The table provided below compares the operational metrics for ConocoPhillips vis-à-vis its competitors in 2008.
| CONOCOPHILLIPS | ROYAL DUTCH SHELL | EXXONMOBIL | CHEVRON | BP | LUKOIL(1) | Eni S.p.A(1) | Total S.A. | |
|---|---|---|---|---|---|---|---|---|
| Reserves | ||||||||
| Oil and Gas Liquids (Millions of barrels) | 5,817[42][43] | 3775[44] | 7,576(2)[45] | 7,350[46] | 10,353[47] | 15,715[48] | 3,219[49] | 5,695[50] |
| Natural Gas (Billions of cubic feet) | 24,948[51] | 40,895[52] | 31,402(2)[45] | 23,075[46] | 45,208[47] | 27,921[53] | 18,090[49] | 26,218[50] |
| Production | ||||||||
| Oil and Gas Liquids (Thousand b/d) | 1,108[54] | 1,695[44] | 2,405[55] | 1,649[56] | 2,401[57] | 1,954[58] | 1,020[49] | 1,456[59] |
| Natural Gas (Million cf/d) | 4,970[54] | 8,595[52] | 9,095[55] | 5,125[56] | 8,334[57] | 1,586[60] | 4,114[49] | 4,837[59] |
(1) Latest data is for 2007 (2) Does not include reserves of equity affiliates
| SUNOCO | CHEVRON | VALERO | EXXON MOBIL | Royal Dutch Shell | SINOPEC | WESTERN REFINING | ConocoPhillips | BP | LUKOIL(1) | Eni S.p.A(1)[61] | Total S.A. | |
|---|---|---|---|---|---|---|---|---|---|---|---|---|
| Refinery Capacity (Million BPD) | 0.91[62] | 2.139[63] | 2.99[64] | 6.2[65] | 3.678[66] | 3.376[67] | 0.238[68] | 1.986[69] | 2.678[70] | 1.135[71][72] | 0.544 | 2.604[73] |
| Number of Refineries (including partial interests) | 5[74] | 18[63] | 16[75] | 37[65] | 40[76] | 17[77] | 4[78] | 12[69] | 17[70] | 9[79] | N/A | 25[73] |
| Number of Retail Gas Stations | 7,785[80] | 25,000[81][82] | 5,800[75] | 10,516[83] | 45,000[84] | 29,279[85] | 153[86] | 8,340[87] | 22,600[88] | 6,287[89] | 6,441 (in Europe) | 16,425[73] |
(1) Latest data is for 2007
The oil majors face intense competition from national and state-owned oil and energy companies.

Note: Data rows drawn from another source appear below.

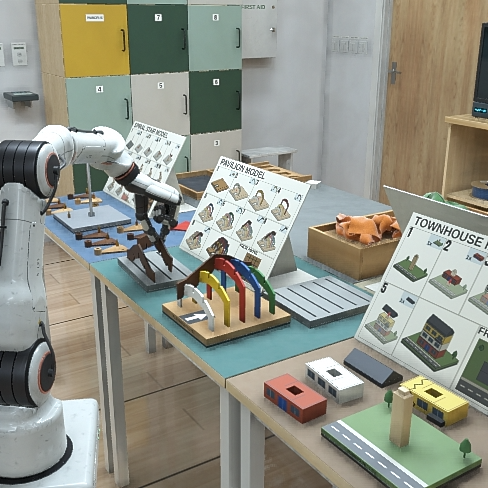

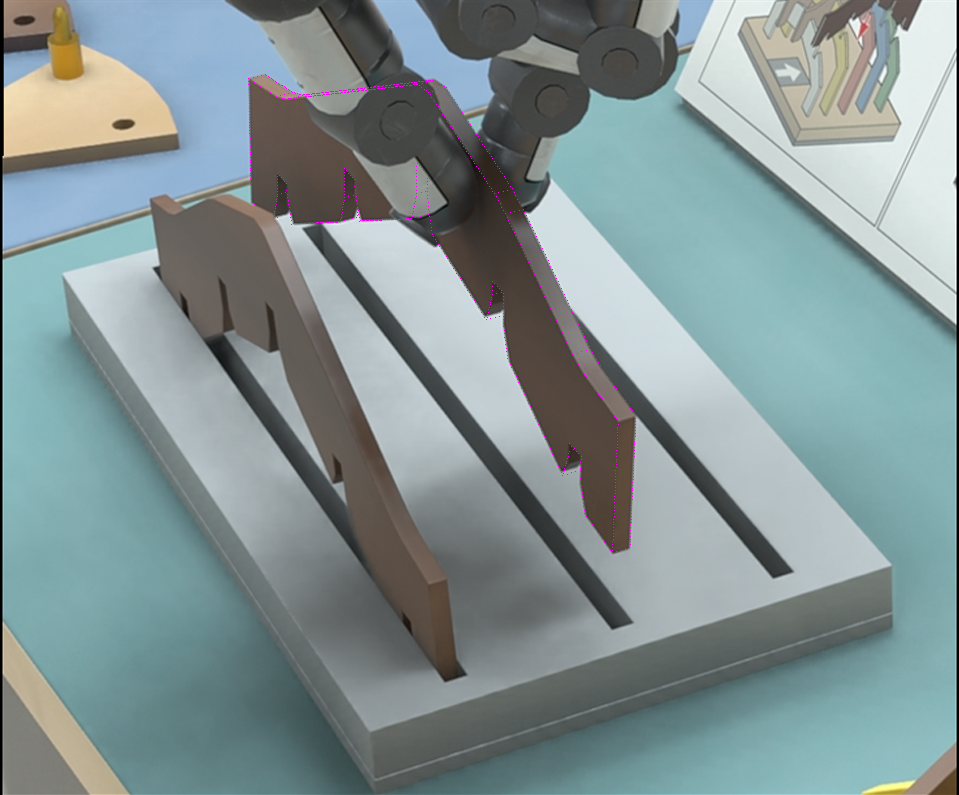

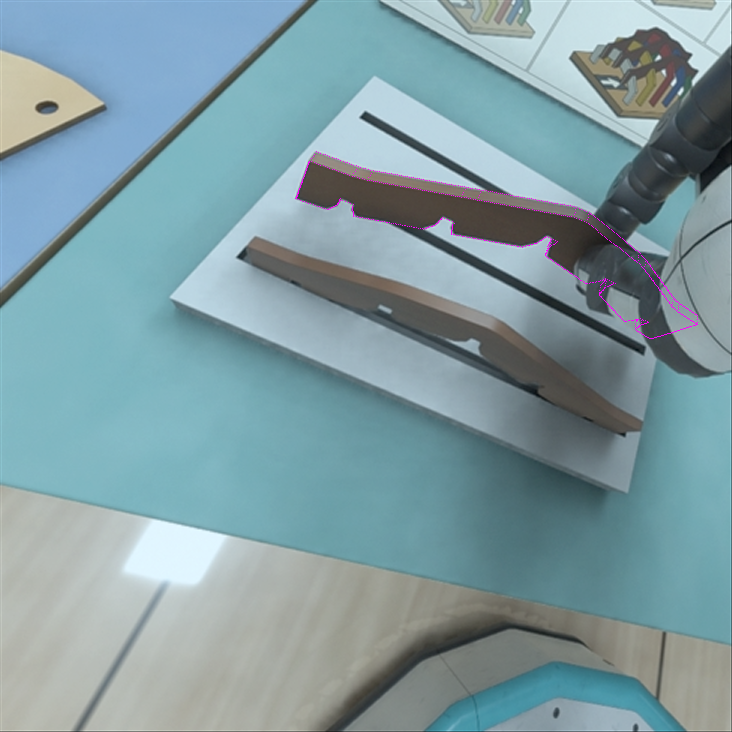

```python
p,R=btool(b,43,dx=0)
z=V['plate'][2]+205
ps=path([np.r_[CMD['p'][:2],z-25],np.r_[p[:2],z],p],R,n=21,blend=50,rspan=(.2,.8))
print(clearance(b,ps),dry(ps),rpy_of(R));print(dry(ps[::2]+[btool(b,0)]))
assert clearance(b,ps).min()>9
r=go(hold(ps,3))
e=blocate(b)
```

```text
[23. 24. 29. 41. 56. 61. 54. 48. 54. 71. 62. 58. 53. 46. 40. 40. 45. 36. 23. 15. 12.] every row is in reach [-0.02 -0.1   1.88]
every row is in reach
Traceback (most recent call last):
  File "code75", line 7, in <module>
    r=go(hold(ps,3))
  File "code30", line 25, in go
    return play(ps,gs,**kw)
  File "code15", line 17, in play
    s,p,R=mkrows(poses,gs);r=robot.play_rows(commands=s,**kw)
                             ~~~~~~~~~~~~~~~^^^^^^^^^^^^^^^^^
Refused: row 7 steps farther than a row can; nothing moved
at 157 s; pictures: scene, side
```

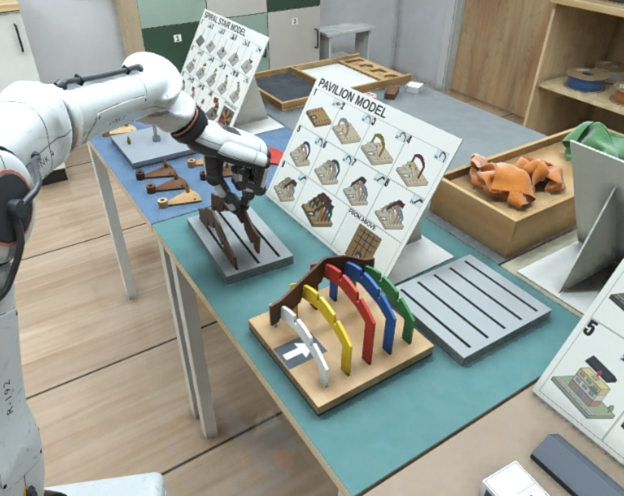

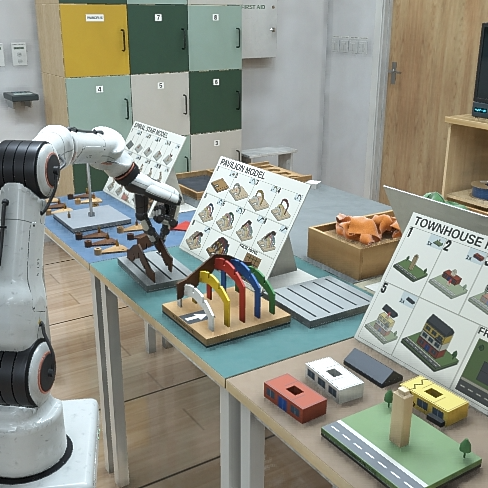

Governments in oil-rich countries support these companies and give them preferential access to reserves by prohibiting direct foreign investment in oil exploration and production projects. Further, investments made by foreign companies are made unattractive by the government through taxation and other measures. Oil and gas companies, such as ConocoPhillips, thus face problems in gaining access to oil reserves and commencing operations in spite of their large size.